Salix eriocephala S25 'Vigorella'
erio = wooly, cephala = head
referring to the female flowers when the fruit is ripe
Wooly-head Willow, Missouri Willow (where it was first named)
A friend suggested that this hybrid should be called 'Vigorella', as that's what this is!
It's a cross between two wild collected clones of this native plant and produced at the University of Toronto. The result is astonishing! This is the most vigorous S. eriocephala
I have ever seen, growing twice the height of all other selections of this species in one year! I believe that is due to hybrid vigour (heterosis); a phenomenon in some plants where crossing two different clones/species of plants produces much more vigorous offspring!
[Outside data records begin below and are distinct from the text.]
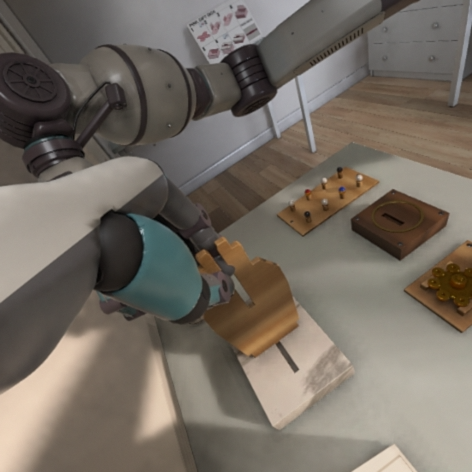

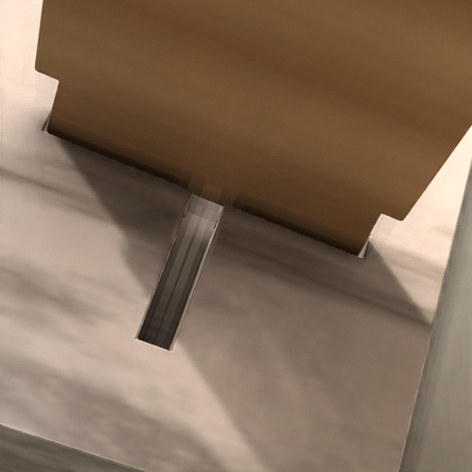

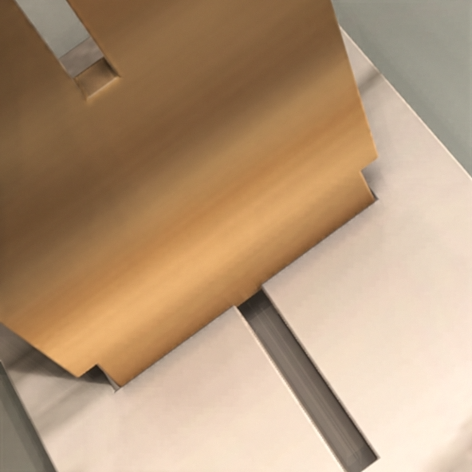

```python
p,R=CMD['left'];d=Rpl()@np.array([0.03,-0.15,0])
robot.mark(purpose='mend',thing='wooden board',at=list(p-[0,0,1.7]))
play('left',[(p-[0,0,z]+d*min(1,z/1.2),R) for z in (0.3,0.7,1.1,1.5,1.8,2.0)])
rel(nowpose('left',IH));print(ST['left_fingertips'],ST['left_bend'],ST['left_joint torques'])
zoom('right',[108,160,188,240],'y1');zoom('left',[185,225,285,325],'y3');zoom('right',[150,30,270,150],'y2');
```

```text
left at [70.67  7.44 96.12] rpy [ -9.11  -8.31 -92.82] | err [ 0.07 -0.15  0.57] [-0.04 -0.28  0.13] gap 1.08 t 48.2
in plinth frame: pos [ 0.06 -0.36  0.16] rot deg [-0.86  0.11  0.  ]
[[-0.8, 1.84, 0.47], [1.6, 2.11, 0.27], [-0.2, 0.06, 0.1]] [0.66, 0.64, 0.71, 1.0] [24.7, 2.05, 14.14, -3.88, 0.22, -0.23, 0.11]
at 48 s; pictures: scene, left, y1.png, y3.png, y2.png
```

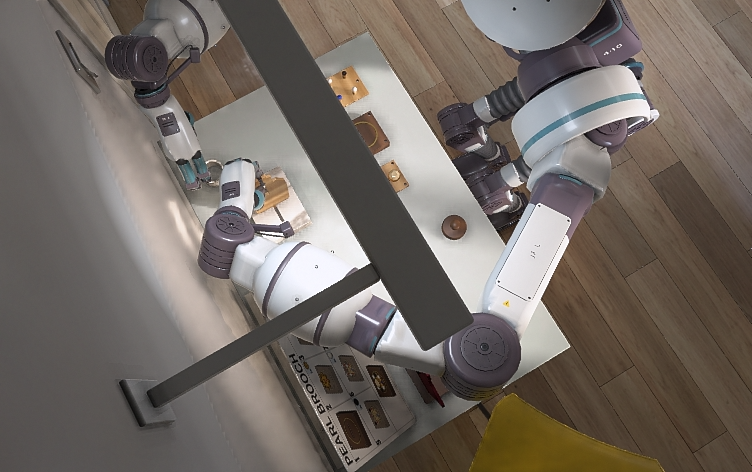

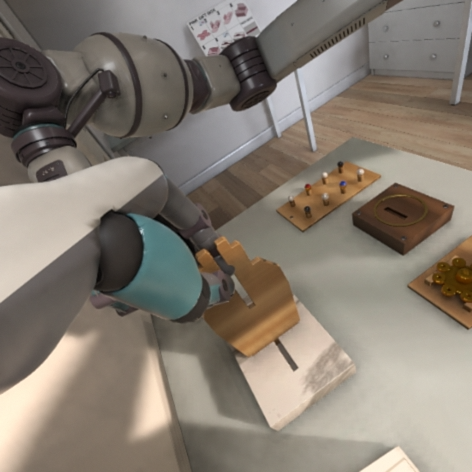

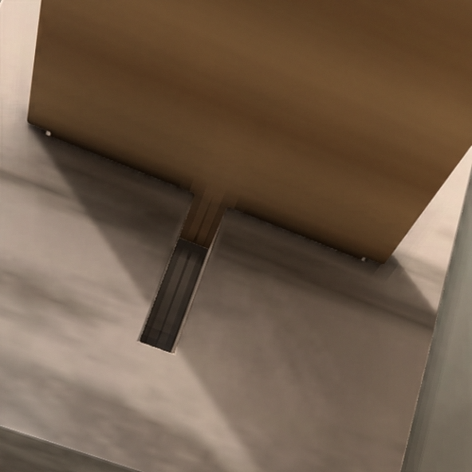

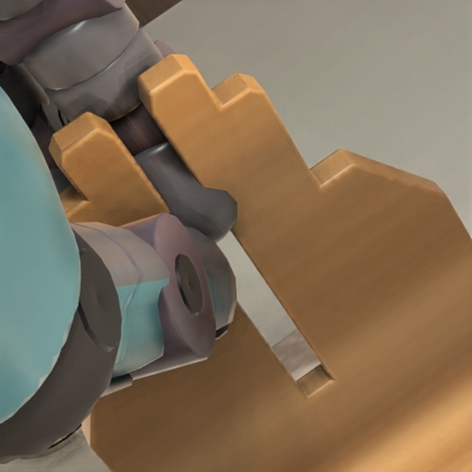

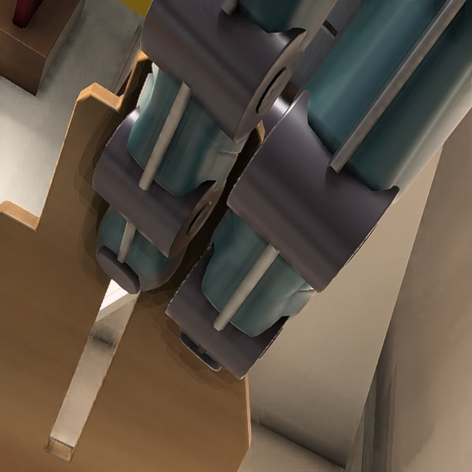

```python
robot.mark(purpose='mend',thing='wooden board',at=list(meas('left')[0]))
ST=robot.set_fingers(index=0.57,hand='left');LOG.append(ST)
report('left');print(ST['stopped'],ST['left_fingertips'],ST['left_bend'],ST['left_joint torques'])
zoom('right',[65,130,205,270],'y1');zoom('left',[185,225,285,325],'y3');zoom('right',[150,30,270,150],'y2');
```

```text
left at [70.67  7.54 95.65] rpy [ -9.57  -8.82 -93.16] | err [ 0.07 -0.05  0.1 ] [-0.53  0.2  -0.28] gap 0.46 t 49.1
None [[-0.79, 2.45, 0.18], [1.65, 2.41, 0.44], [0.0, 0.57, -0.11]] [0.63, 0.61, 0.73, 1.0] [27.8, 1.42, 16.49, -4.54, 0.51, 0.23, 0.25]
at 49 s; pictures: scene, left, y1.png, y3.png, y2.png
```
It is an attractive shrub with larger leaves than the species and long, straight stems that are covered with female catkins in April-May. It is highly insect and disease resistant and forms a shrub that can grow 15-20ft tall, but better if coppiced every 2-3 years to get more young flowering stems. Adaptable to a wide range of soil and moisture conditions. Like all willows, it prefers full sun! Hardy to Zone 4.
USES: The disease resistance and high biomass production of this species makes it well suited for streambank restoration, riparian buffers, privacy hedges, bovine fodder, biomass plantations, and ornamental plantings.
The above information has been adapted from the following publication: willow.cals.cornell.edu/Resources/Fact%20Sheets/S25%20new%202010_08_03.pdf
Young growth is tinged red and turn to fresh green with stipules clasping the base of the petiole.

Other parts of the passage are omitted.